In this environment, Cogstate provides scientific products and services to optimize the design and execution of clinical trials which seek to establish the cognitive effects of investigational or marketed products. Cogstate also provides scale management, rater training and central monitoring services for paper and pencil neuropsychological tests, rating scales, questionnaires and patient reported outcomes. Cogstate Clinical Trials tests are known as "tasks" and use novel visual and verbal stimuli to ensure assessment is culture-neutral and not limited by a subject's level of education.
Amidst rising concern about the last impacts of brain injury, Cogstate's test is used widely in the professional sports setting to provide baseline testing and ‘fit to play' assessments of players following a head injury.
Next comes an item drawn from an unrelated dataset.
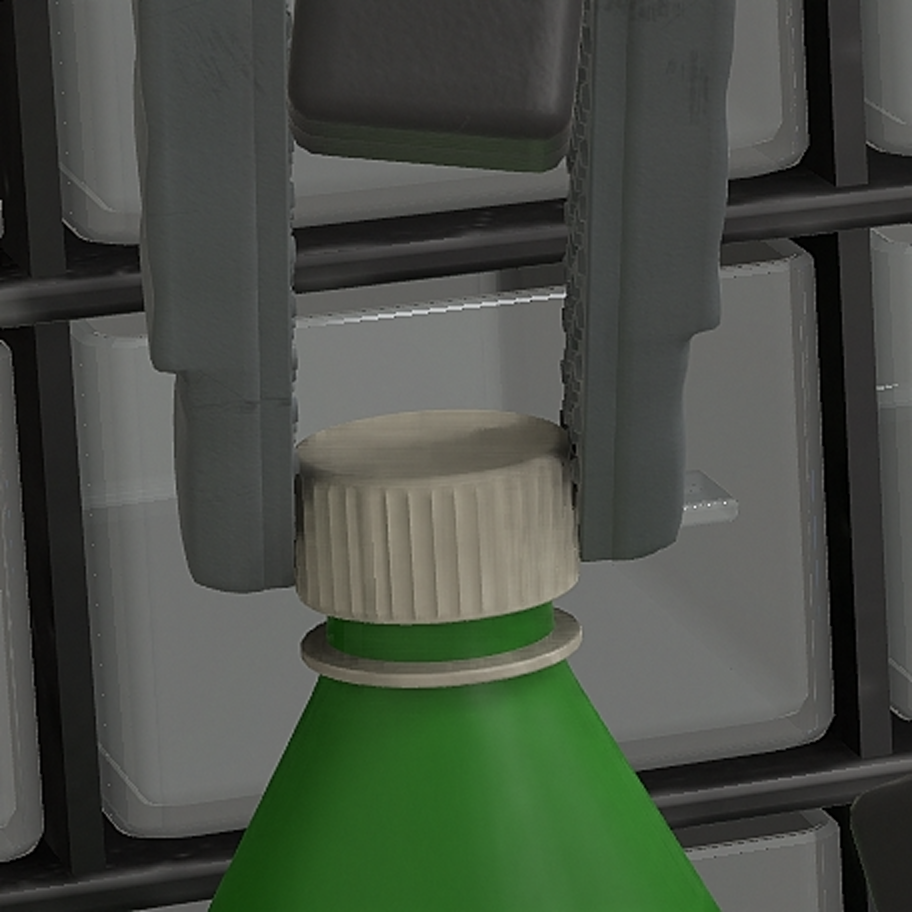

That technology is now marketed as Axon Sports. Current users of Cogstate/Axon Sports in Australia include the AFL and NRL, whilst in the USA elite programs such as the NBA, WNBA, NHL as well as college programs such as University of Notre Dame, University of Michigan and University of Connecticut, all use the Axon Sports system.
New technology is now being commercialized, based on Cogstate's technology to "protect and train the athletic brain". Axon's focus is to research, develop and deliver cutting edge tools to assess, monitor and improve the athletic brain. Axon has been developing sport specific training products, initially focused on American football and baseball, and the resulting technologies have now been launched within a small number of elite US college programs. In addition, the first of Axon's consumer iPad apps was launched in 2012.
Driven by more than a decade of peer-reviewed scientific research, Cogstate's computer assessment programs for assessing, monitoring and improving cognition are universal, easy to use and, most importantly - meeting a wide range of needs for improved, accurate and universal cognition testing.